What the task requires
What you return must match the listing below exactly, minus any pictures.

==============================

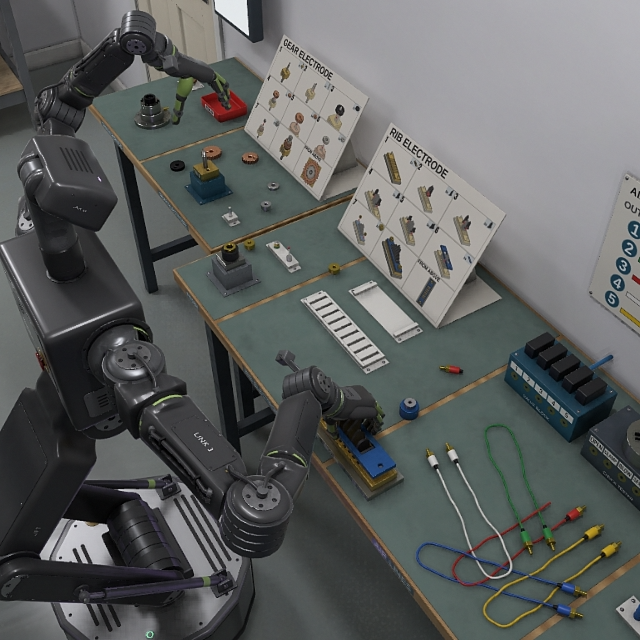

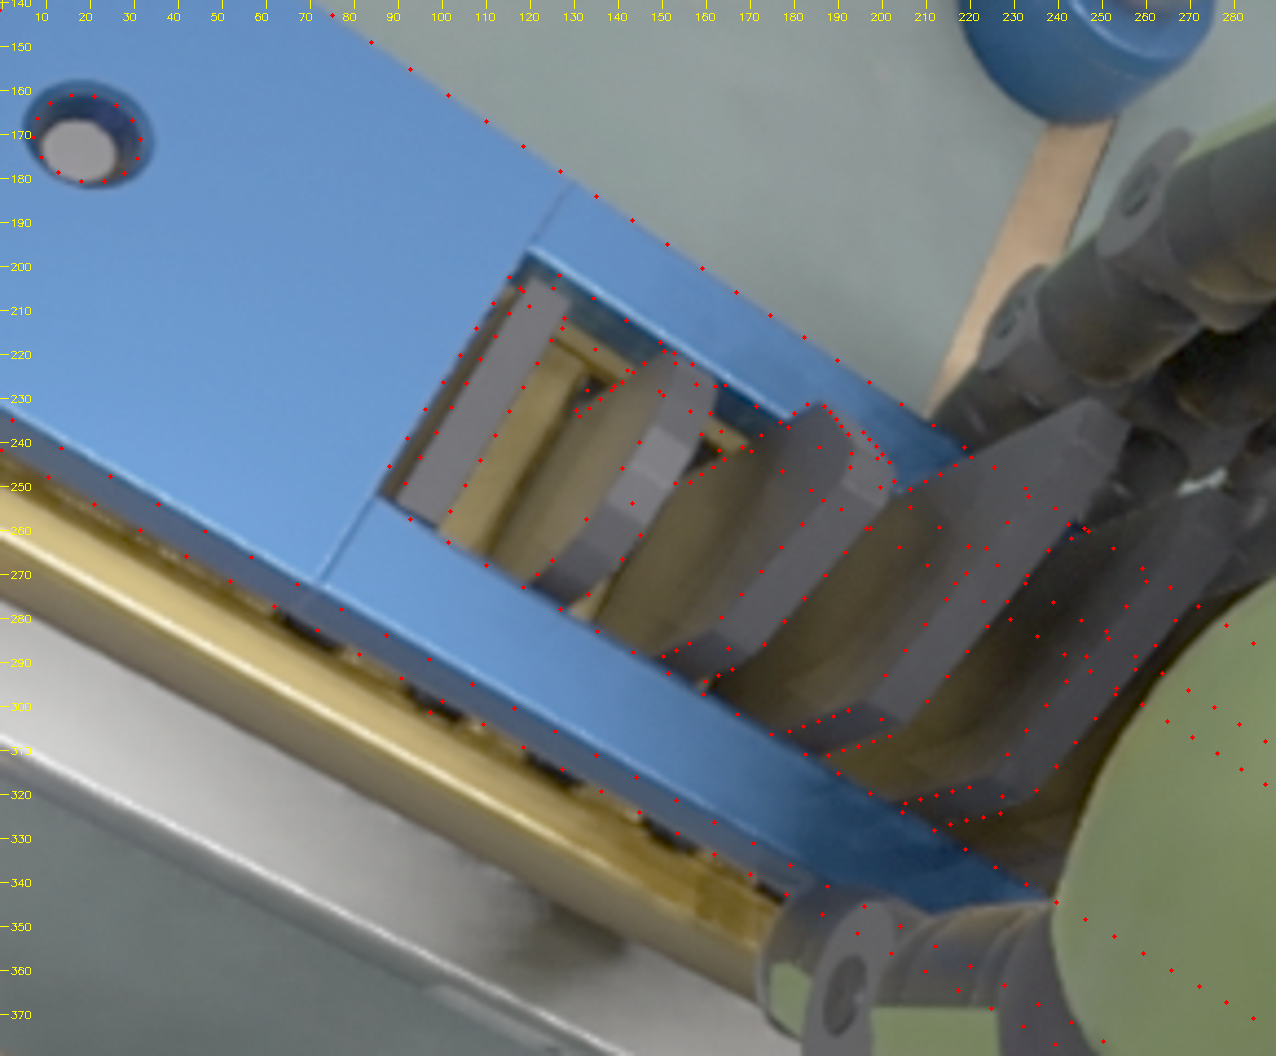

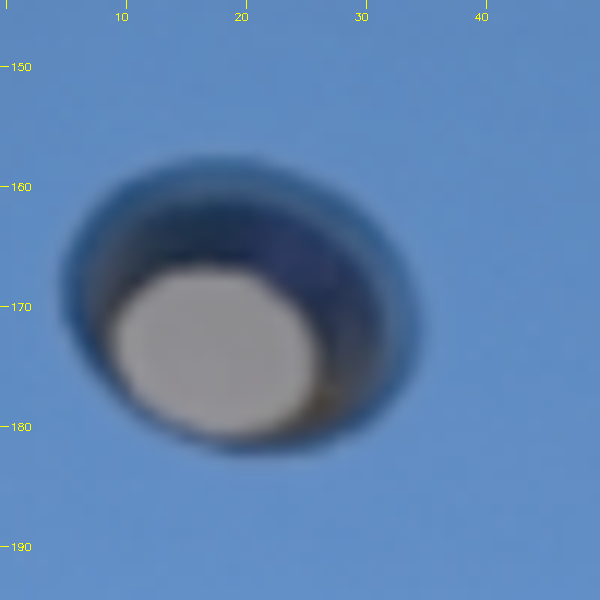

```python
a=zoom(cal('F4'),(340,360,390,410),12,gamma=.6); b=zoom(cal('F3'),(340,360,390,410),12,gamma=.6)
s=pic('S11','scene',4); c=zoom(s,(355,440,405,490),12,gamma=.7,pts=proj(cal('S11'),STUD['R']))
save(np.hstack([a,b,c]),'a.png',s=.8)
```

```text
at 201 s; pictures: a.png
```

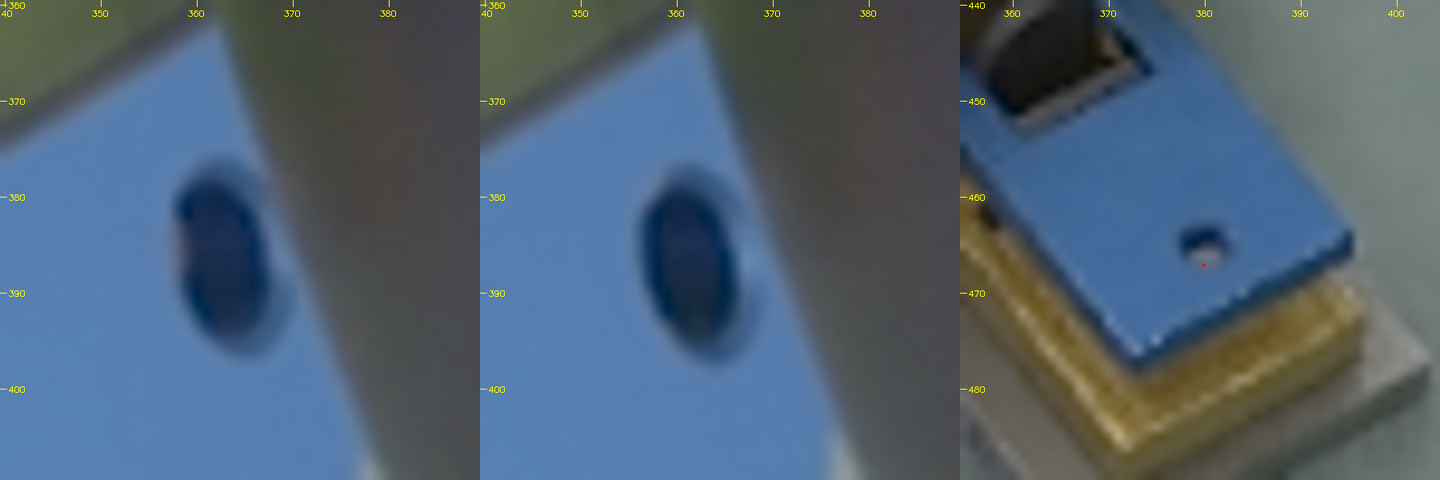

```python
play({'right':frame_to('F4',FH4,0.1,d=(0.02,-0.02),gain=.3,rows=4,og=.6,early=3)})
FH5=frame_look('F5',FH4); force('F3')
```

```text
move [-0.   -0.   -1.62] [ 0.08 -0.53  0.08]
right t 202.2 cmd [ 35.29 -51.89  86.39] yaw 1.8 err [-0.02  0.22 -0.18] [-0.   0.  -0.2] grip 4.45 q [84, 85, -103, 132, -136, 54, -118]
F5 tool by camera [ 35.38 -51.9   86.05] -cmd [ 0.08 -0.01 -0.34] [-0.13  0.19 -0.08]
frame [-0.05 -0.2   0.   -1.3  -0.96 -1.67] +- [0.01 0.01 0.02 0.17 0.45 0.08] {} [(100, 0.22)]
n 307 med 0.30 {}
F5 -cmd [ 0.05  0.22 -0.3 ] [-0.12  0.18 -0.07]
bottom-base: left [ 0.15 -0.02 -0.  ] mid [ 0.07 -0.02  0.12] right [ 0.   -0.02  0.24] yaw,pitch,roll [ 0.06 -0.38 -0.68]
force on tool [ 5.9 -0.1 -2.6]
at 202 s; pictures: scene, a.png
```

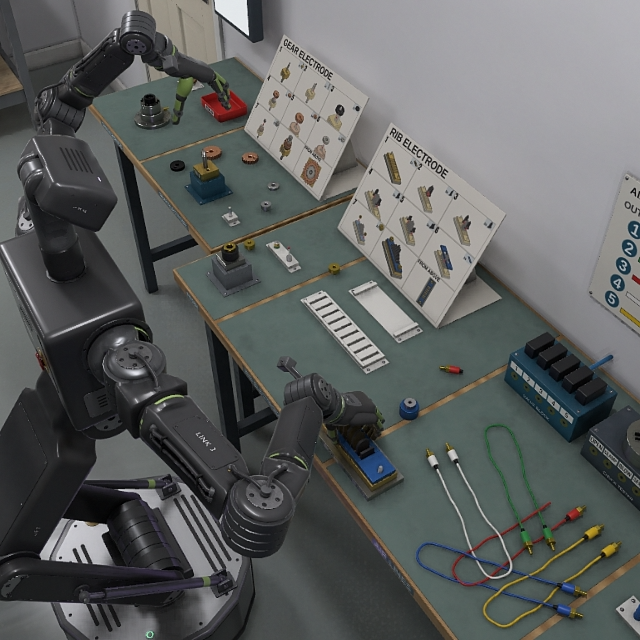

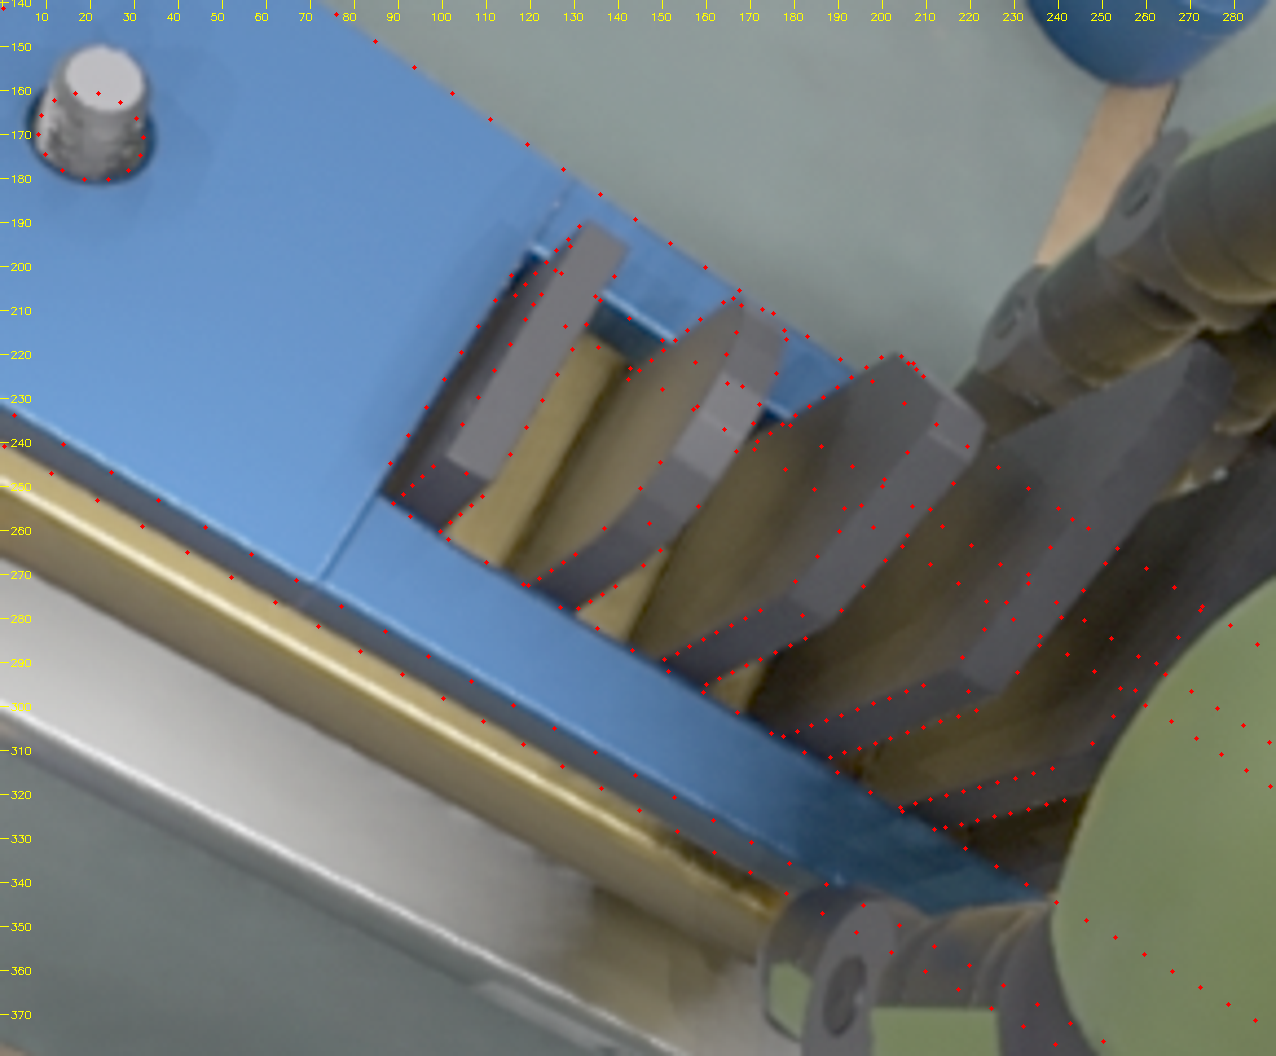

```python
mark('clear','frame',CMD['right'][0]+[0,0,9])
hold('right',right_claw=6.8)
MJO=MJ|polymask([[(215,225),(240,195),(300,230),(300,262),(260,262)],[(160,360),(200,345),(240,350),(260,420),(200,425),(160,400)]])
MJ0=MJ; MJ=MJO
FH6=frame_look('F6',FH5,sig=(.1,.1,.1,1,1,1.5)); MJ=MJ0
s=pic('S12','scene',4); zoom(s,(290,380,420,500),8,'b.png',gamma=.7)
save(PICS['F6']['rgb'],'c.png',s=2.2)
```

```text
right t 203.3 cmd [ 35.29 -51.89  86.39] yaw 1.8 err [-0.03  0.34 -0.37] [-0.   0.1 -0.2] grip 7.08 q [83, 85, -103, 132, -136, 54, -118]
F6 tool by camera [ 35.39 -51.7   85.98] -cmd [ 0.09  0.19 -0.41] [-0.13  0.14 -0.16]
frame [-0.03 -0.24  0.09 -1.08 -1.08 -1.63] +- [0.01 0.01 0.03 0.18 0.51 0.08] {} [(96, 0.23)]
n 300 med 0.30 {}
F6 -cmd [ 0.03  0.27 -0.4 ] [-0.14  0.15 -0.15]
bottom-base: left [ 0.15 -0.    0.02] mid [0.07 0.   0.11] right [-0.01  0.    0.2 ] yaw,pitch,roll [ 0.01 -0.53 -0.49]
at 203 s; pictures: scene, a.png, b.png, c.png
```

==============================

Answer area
```python
a=zoom(cal('F4'),(340,360,390,410),12,gamma=.6); b=zoom(cal('F3'),(340,360,390,410),12,gamma=.6)
s=pic('S11','scene',4); c=zoom(s,(355,440,405,490),12,gamma=.7,pts=proj(cal('S11'),STUD['R']))
save(np.hstack([a,b,c]),'a.png',s=.8)
```

```text
at 201 s; pictures: a.png
```


```python
play({'right':frame_to('F4',FH4,0.1,d=(0.02,-0.02),gain=.3,rows=4,og=.6,early=3)})
FH5=frame_look('F5',FH4); force('F3')
```

```text
move [-0.   -0.   -1.62] [ 0.08 -0.53  0.08]
right t 202.2 cmd [ 35.29 -51.89  86.39] yaw 1.8 err [-0.02  0.22 -0.18] [-0.   0.  -0.2] grip 4.45 q [84, 85, -103, 132, -136, 54, -118]
F5 tool by camera [ 35.38 -51.9   86.05] -cmd [ 0.08 -0.01 -0.34] [-0.13  0.19 -0.08]
frame [-0.05 -0.2   0.   -1.3  -0.96 -1.67] +- [0.01 0.01 0.02 0.17 0.45 0.08] {} [(100, 0.22)]
n 307 med 0.30 {}
F5 -cmd [ 0.05  0.22 -0.3 ] [-0.12  0.18 -0.07]
bottom-base: left [ 0.15 -0.02 -0.  ] mid [ 0.07 -0.02  0.12] right [ 0.   -0.02  0.24] yaw,pitch,roll [ 0.06 -0.38 -0.68]
force on tool [ 5.9 -0.1 -2.6]
at 202 s; pictures: scene, a.png
```



```python
mark('clear','frame',CMD['right'][0]+[0,0,9])
hold('right',right_claw=6.8)
MJO=MJ|polymask([[(215,225),(240,195),(300,230),(300,262),(260,262)],[(160,360),(200,345),(240,350),(260,420),(200,425),(160,400)]])
MJ0=MJ; MJ=MJO
FH6=frame_look('F6',FH5,sig=(.1,.1,.1,1,1,1.5)); MJ=MJ0
s=pic('S12','scene',4); zoom(s,(290,380,420,500),8,'b.png',gamma=.7)
save(PICS['F6']['rgb'],'c.png',s=2.2)
```

```text
right t 203.3 cmd [ 35.29 -51.89  86.39] yaw 1.8 err [-0.03  0.34 -0.37] [-0.   0.1 -0.2] grip 7.08 q [83, 85, -103, 132, -136, 54, -118]
F6 tool by camera [ 35.39 -51.7   85.98] -cmd [ 0.09  0.19 -0.41] [-0.13  0.14 -0.16]
frame [-0.03 -0.24  0.09 -1.08 -1.08 -1.63] +- [0.01 0.01 0.03 0.18 0.51 0.08] {} [(96, 0.23)]
n 300 med 0.30 {}
F6 -cmd [ 0.03  0.27 -0.4 ] [-0.14  0.15 -0.15]
bottom-base: left [ 0.15 -0.    0.02] mid [0.07 0.   0.11] right [-0.01  0.    0.2 ] yaw,pitch,roll [ 0.01 -0.53 -0.49]
at 203 s; pictures: scene, a.png, b.png, c.png
```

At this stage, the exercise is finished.